Потом повторяю эти слова, прикрыв губы платком. И спрашиваю:
– Похоже?
– Вроде, похоже, – улыбается она, наивно вздымая бровки.
Потом неожиданно становится серьезной. Лицо напряженное, строгое и встревоженное.
– Зачем это вам?.. Послушайте. У меня очень нехорошее предчувствие.
Вяло усмехаюсь.
– Брось, сестренка. Все самое страшное, что могло со мной когда-нибудь случиться, уже произошло. Впереди только безудержная радость.
– А у меня ощущение, что вам предстоит какое-то ужасное испытание. Я просто уверена… Ой, у меня даже мурашки по коже пошли!
Господи, Анна предсказывала будущее, и эта туда же!
– Ты что, экстрасенс? – спрашиваю беззаботно.

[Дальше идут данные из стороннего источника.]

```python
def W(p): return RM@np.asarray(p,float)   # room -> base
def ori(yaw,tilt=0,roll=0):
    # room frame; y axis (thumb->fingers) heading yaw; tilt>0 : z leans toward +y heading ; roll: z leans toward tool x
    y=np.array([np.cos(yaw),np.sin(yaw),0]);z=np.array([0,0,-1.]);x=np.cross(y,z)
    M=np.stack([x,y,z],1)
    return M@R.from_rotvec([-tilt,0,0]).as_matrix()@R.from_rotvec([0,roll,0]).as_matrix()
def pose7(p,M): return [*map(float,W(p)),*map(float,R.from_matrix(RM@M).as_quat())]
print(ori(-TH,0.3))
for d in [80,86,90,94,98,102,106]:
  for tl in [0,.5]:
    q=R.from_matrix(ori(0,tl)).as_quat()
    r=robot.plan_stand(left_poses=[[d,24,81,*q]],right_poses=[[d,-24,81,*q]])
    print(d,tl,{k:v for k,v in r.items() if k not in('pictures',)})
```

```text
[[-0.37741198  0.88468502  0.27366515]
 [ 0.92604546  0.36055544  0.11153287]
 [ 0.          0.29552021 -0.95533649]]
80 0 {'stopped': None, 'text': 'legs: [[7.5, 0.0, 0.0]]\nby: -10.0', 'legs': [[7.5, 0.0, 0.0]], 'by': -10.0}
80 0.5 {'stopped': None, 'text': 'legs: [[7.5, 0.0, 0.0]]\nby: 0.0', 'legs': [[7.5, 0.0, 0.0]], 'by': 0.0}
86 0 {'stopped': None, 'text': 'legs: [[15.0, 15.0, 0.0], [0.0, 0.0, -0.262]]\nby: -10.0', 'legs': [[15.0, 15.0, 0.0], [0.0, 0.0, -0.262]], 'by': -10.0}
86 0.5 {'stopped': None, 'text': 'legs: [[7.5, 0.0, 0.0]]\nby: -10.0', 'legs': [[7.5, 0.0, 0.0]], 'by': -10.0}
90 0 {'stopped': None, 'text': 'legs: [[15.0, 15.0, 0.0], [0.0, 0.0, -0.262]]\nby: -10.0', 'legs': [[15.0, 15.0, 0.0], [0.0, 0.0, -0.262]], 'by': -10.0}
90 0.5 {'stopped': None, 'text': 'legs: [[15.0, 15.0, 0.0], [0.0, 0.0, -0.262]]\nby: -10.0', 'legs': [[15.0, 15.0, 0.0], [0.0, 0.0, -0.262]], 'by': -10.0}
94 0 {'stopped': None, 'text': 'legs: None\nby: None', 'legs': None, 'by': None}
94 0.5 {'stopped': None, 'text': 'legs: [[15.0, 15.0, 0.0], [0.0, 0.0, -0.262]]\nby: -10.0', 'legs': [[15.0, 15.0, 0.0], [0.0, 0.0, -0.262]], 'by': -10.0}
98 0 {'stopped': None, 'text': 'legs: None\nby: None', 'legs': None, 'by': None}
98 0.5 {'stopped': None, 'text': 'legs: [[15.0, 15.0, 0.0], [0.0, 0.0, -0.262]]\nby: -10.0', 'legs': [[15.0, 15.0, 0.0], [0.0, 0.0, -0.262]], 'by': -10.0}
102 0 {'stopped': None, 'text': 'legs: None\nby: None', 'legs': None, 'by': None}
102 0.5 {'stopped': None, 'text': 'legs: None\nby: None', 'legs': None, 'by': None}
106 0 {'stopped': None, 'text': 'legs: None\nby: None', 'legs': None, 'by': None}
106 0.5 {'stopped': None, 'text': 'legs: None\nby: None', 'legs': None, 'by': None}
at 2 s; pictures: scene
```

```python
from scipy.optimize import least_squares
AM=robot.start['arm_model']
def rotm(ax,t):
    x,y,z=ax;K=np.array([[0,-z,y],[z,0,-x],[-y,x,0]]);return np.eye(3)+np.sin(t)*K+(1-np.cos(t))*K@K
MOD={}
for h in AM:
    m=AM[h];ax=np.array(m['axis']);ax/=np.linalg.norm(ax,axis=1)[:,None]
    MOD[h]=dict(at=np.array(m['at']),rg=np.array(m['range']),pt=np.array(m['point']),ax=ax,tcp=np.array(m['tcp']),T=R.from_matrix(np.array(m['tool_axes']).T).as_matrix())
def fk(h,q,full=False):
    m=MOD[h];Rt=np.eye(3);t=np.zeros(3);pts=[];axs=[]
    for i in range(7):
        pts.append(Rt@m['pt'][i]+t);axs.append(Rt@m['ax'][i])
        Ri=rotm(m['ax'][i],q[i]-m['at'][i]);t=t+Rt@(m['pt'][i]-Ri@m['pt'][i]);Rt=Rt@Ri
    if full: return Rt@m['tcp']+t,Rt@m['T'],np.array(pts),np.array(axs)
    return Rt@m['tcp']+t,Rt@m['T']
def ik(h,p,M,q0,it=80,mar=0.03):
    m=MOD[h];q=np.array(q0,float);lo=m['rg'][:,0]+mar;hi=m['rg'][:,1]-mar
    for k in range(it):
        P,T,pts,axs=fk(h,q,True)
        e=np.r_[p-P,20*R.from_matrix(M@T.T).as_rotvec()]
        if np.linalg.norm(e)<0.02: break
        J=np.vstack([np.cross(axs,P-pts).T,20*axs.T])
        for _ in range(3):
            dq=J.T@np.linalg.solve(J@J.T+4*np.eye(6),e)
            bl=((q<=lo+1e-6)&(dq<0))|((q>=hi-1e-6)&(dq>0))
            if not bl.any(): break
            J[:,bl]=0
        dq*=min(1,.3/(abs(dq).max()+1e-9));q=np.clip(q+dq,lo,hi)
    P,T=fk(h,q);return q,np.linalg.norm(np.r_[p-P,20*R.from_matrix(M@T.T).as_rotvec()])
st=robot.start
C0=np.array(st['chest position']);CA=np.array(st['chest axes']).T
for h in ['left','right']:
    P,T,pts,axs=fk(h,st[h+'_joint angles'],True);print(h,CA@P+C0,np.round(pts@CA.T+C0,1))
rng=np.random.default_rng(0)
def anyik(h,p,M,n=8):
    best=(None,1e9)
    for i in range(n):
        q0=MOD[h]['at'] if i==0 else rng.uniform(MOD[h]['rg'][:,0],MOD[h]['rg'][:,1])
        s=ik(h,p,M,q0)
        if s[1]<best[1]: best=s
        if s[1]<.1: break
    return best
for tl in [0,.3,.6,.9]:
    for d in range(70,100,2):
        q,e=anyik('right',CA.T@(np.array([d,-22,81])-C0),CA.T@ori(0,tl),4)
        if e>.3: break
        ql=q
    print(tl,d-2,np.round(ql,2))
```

– Не знаю, почему, но я уверена, уверена!
С трудом выпроваживаю ее, пообещав быть внимательным, осторожным и переходить дорогу только на зеленый свет.
Около полуночи звоню Акулычу.
– Не спишь, пивное брюхо?
– Не сплю, ежели отвечаю, – бурчит он. Должно быть, я его разбудил. – Нарисовался, пташка божья. А я аккурат сейчас о тебе подумал. Где, думаю, ентот охламон? Чевой-то его чириканья не слыхать? А он тут как тут, явился – не запылился. Чего тебе на ентот раз от папы Акулыча надобно?
– Слушай сюда, Акулыч. Я сейчас назову тебе данные одного мужика, а ты запиши.
– Ладно… Погоди… Счас ручку возьму… Ну, диктуй.
Называю фамилию, имя, отчество и адрес Николая. И добавляю:
– На всякий случай.
– На какой ишо случай, а? – встрепенувшись, басит Акулыч. – Енто што, завещание твое, птаха?
– Можешь воспринимать и так.
– Ты чевой-то там задумал, монте-кристо хренов? А? Давай прямо сейчас обсудим. В пасть какому такому тигру собираешься башку свою неразумную засунуть?